By Randy Myers
Investors want two things from their stable value funds: capital preservation and a steady, predictable return on their investment. In 2011, stable value funds continued to deliver those benefits, SVIA President Gina Mitchell told participants at the organization’s Fall Forum, held in November in Washington, D.C.
Acknowledging that stable value investors value the journey as much as the destination, Mitchell noted that stable value funds in 2011 continued to deliver returns in line with those available from intermediate-term bond funds, but with less volatility.
From the end of 1988 through the third quarter of 2011, Mitchell noted that a model stable value account would have generated an average annual return of 4.24 percent, nearly in line with the 4.49 percent average annual return of the Barclays Intermediate Government/Credit bond index. By contrast, money market funds over that period of time generated average annual returns of only about 2.25 percent.
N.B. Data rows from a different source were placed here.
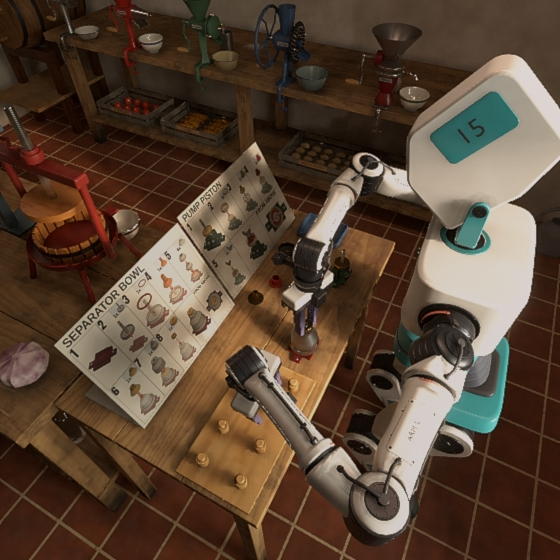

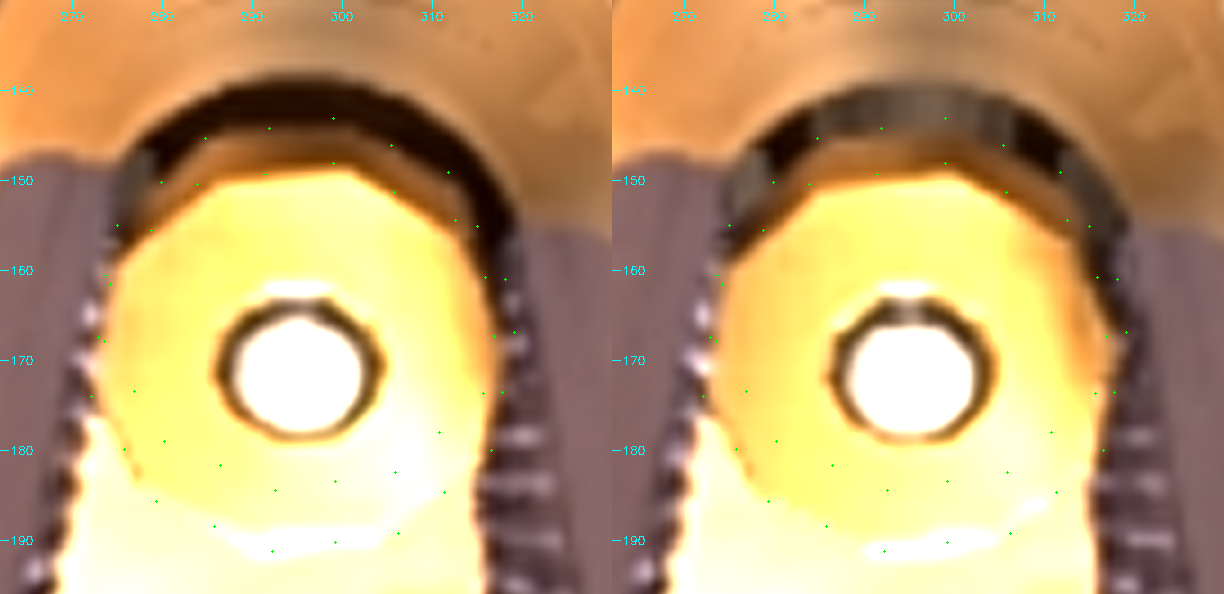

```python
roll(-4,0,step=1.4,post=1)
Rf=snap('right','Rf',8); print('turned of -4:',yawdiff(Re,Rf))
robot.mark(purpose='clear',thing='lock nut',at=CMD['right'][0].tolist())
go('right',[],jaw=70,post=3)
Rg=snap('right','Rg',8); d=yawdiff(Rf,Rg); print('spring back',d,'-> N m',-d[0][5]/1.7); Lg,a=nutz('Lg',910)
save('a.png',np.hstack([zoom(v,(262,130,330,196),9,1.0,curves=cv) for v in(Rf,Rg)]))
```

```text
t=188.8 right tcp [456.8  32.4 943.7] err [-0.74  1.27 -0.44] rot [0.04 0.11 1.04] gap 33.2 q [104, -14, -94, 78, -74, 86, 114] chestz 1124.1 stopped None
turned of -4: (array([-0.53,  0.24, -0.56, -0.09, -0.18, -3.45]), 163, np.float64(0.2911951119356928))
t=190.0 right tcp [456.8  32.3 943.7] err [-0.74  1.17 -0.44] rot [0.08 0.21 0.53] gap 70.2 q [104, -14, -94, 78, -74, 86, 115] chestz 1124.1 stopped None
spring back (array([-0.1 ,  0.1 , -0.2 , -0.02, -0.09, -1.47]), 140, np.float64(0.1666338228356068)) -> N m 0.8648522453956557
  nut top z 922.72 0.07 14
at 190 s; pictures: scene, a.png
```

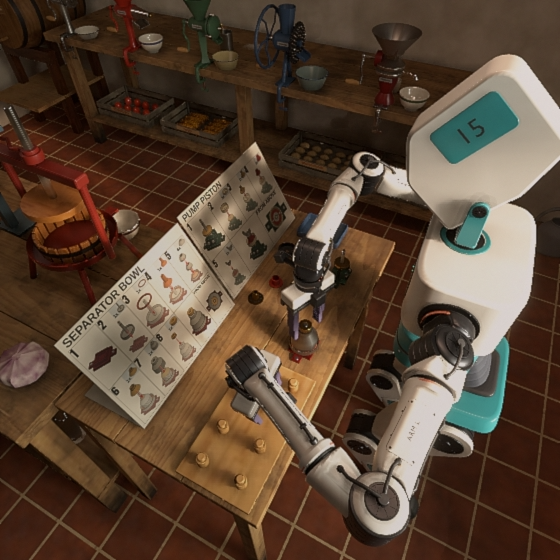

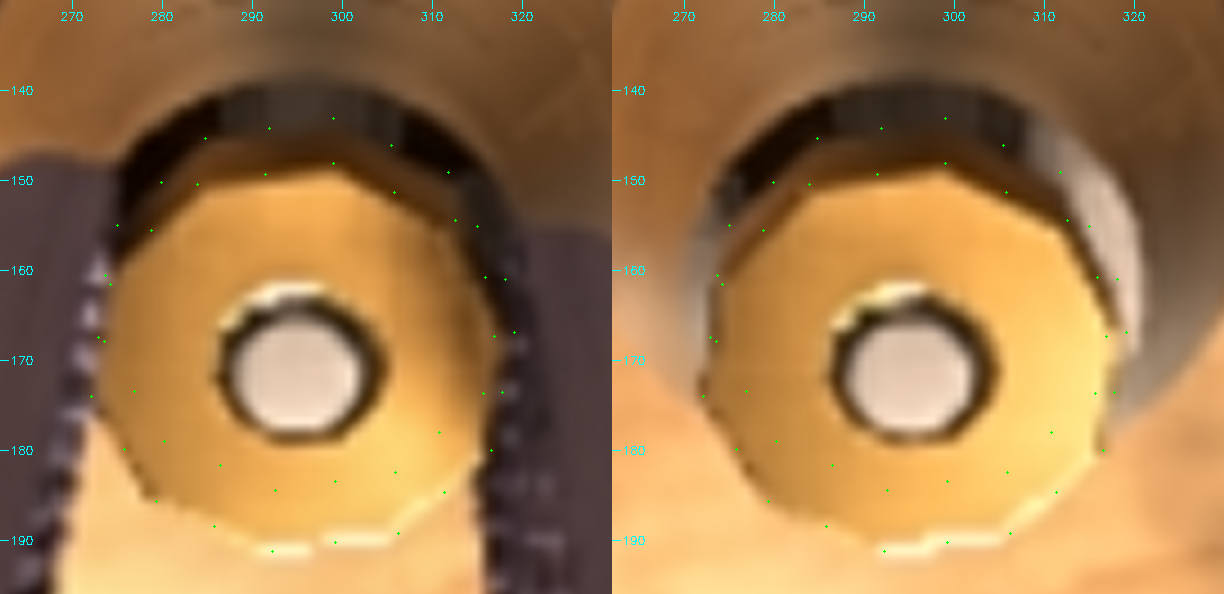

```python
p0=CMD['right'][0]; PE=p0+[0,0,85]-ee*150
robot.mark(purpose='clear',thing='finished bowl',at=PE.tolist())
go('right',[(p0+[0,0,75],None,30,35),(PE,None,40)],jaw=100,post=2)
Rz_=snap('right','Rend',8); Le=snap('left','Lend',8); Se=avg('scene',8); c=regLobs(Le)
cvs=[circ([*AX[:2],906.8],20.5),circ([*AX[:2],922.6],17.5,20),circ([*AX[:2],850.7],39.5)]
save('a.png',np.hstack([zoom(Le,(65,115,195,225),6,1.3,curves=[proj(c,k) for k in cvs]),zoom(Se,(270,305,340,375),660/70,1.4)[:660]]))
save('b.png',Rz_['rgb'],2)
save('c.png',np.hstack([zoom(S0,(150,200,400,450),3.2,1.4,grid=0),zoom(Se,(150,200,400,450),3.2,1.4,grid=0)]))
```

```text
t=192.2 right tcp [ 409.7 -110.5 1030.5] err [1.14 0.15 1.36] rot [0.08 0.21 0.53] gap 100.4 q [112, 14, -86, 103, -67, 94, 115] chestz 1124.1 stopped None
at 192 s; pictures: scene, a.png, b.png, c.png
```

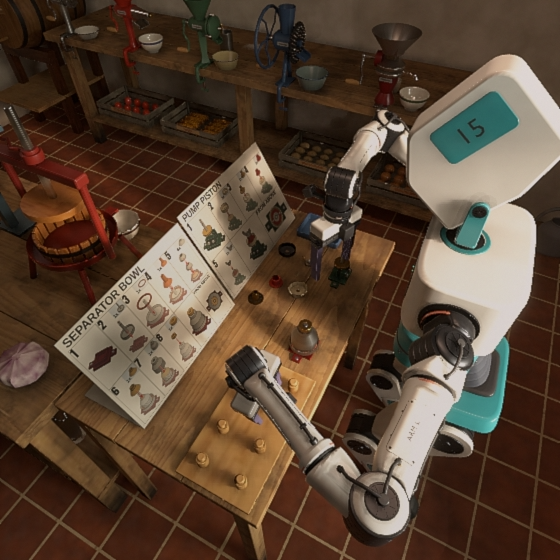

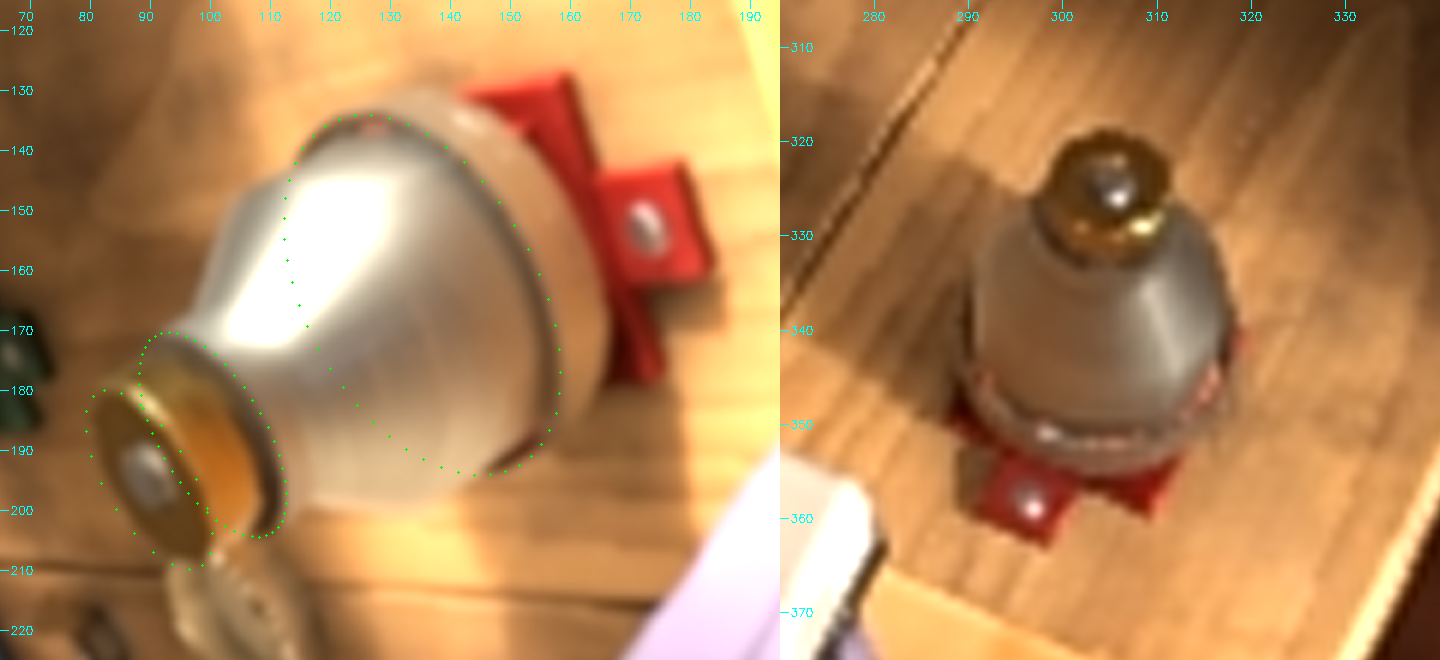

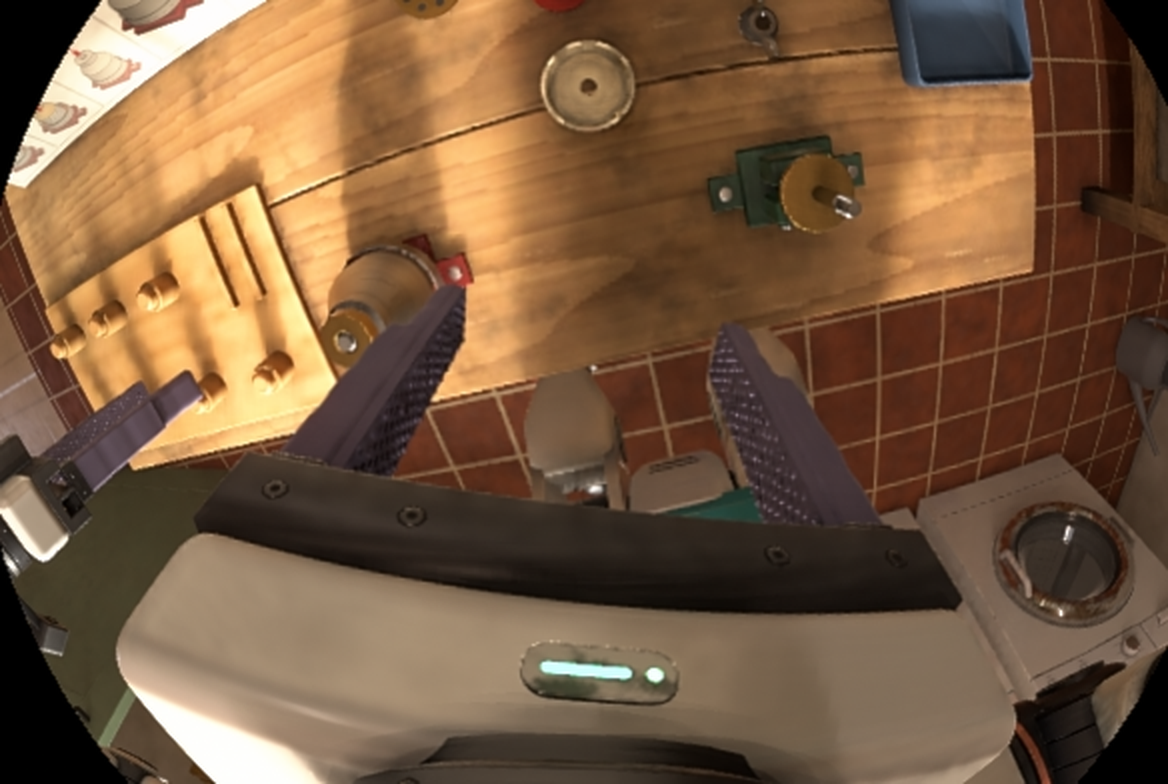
Meanwhile, interest rates have declined dramatically since the credit crisis began. The yield on the two-year Treasury note, for example, has fallen from just over 5 percent to about 0.25 percent, yet crediting rates on stable value funds have eased much more gradually. Stable value funds surveyed at the end of September were offering an average crediting rate of 2.99 percent, Mitchell noted, down from 4.81 percent in 2007.
Stable value funds can smooth out interest-rate volatility thanks to their investment contracts, which provide participants contract value withdrawal rights under most circumstances. The contracts allow funds to amortize their gains and losses over the duration of the portfolio, smoothing out returns to investors.